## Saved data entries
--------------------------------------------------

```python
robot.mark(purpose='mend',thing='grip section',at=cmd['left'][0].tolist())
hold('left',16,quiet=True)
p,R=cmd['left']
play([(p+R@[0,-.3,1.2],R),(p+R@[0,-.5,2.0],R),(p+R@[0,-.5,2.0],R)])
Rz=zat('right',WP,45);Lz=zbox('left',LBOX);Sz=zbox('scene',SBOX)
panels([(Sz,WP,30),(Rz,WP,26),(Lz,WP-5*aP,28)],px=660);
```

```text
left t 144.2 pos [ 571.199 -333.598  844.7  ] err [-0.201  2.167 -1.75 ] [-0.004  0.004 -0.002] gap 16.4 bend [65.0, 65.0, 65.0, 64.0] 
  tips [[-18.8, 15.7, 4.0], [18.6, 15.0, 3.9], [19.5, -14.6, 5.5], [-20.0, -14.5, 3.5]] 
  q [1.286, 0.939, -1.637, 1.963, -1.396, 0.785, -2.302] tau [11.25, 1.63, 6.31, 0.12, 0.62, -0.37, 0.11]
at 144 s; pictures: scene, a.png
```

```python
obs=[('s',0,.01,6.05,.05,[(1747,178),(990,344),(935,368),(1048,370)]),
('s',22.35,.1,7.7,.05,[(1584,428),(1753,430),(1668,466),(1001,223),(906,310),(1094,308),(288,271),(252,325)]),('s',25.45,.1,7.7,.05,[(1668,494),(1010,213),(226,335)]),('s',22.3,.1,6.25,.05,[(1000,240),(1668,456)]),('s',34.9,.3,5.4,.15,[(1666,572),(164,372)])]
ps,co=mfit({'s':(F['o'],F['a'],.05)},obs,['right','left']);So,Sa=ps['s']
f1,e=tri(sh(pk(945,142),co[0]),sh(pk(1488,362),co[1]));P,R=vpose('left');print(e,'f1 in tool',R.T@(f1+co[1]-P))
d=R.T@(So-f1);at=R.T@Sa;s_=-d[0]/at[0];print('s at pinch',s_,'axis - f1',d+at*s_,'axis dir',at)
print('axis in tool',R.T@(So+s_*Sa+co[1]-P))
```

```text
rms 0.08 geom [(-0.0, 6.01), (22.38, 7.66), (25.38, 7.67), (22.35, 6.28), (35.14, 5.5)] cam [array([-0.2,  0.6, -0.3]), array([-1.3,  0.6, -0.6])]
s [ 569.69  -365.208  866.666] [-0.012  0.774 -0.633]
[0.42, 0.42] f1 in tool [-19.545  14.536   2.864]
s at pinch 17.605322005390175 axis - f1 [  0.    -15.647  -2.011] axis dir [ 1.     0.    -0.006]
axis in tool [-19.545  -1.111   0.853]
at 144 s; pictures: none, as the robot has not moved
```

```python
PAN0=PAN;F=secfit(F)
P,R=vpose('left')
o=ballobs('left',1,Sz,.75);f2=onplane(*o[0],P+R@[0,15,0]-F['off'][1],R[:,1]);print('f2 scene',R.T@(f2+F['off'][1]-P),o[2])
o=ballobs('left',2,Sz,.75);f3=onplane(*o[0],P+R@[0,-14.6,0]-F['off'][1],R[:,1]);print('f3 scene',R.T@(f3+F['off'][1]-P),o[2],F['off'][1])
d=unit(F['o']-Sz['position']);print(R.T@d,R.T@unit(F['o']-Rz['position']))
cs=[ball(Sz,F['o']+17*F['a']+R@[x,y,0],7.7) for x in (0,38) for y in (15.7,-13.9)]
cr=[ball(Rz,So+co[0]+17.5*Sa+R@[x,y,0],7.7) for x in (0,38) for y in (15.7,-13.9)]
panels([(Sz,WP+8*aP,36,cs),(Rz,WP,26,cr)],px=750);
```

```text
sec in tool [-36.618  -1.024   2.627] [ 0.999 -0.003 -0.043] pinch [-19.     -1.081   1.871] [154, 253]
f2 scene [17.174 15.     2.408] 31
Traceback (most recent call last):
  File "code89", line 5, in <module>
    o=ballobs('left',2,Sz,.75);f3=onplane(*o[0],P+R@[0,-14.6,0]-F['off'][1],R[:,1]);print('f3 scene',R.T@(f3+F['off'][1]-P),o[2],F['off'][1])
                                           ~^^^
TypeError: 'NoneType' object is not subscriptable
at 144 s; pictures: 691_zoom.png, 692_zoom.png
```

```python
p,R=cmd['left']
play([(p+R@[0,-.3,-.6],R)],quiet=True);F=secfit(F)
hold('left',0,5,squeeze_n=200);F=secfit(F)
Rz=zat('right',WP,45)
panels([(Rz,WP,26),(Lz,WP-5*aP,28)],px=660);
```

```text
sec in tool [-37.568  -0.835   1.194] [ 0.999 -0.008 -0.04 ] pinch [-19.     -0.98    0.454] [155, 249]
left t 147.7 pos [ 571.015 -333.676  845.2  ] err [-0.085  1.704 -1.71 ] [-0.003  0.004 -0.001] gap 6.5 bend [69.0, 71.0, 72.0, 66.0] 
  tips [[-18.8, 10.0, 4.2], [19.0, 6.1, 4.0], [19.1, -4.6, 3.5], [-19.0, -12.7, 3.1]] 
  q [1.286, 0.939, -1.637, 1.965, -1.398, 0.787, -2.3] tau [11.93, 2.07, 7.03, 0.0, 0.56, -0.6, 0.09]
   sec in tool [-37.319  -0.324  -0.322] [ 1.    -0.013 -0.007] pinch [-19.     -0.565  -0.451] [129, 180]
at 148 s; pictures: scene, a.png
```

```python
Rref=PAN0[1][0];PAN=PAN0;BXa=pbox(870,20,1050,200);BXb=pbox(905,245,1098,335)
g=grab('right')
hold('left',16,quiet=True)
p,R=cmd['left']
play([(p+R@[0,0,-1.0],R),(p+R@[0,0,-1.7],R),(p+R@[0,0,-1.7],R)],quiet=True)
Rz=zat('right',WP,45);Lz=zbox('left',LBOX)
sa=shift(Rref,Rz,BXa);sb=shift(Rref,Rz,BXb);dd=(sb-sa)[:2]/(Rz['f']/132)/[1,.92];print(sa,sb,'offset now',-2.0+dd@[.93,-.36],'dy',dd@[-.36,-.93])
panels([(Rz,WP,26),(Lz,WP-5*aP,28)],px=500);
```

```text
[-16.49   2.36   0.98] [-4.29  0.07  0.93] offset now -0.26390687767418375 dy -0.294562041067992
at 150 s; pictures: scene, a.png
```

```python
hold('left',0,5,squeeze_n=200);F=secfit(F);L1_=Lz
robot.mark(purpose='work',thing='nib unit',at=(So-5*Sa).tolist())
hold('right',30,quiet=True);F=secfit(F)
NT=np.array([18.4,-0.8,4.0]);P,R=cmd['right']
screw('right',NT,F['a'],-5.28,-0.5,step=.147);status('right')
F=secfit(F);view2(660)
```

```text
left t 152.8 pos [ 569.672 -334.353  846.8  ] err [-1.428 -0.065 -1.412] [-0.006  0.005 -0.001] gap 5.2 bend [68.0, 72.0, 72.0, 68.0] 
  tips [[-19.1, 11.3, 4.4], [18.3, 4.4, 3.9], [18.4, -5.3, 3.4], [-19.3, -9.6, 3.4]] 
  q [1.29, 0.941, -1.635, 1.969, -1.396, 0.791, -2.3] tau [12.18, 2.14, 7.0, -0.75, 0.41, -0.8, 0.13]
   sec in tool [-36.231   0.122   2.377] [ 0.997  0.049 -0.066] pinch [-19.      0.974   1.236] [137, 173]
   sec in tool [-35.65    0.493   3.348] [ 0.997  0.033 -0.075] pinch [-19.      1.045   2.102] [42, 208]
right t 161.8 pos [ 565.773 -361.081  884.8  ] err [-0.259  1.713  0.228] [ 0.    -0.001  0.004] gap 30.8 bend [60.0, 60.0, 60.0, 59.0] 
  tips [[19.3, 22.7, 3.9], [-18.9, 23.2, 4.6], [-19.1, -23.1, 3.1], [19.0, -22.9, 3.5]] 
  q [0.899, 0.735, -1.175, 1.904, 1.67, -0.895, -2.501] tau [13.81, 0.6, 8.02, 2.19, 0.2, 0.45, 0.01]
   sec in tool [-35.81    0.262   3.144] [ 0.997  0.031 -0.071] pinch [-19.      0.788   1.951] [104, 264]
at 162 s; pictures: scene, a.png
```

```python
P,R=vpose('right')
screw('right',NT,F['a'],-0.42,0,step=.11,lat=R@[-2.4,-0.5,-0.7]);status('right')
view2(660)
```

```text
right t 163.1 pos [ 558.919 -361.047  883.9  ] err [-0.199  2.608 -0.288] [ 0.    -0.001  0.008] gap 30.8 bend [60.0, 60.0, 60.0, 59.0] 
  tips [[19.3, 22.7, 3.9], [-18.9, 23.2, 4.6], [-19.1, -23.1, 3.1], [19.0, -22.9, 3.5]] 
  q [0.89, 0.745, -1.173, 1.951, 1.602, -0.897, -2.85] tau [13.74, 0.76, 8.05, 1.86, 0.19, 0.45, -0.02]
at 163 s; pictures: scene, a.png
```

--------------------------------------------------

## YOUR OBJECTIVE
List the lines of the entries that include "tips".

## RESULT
  tips [[-18.8, 15.7, 4.0], [18.6, 15.0, 3.9], [19.5, -14.6, 5.5], [-20.0, -14.5, 3.5]] 
  tips [[-18.8, 10.0, 4.2], [19.0, 6.1, 4.0], [19.1, -4.6, 3.5], [-19.0, -12.7, 3.1]] 
  tips [[-19.1, 11.3, 4.4], [18.3, 4.4, 3.9], [18.4, -5.3, 3.4], [-19.3, -9.6, 3.4]] 
  tips [[19.3, 22.7, 3.9], [-18.9, 23.2, 4.6], [-19.1, -23.1, 3.1], [19.0, -22.9, 3.5]] 
  tips [[19.3, 22.7, 3.9], [-18.9, 23.2, 4.6], [-19.1, -23.1, 3.1], [19.0, -22.9, 3.5]] 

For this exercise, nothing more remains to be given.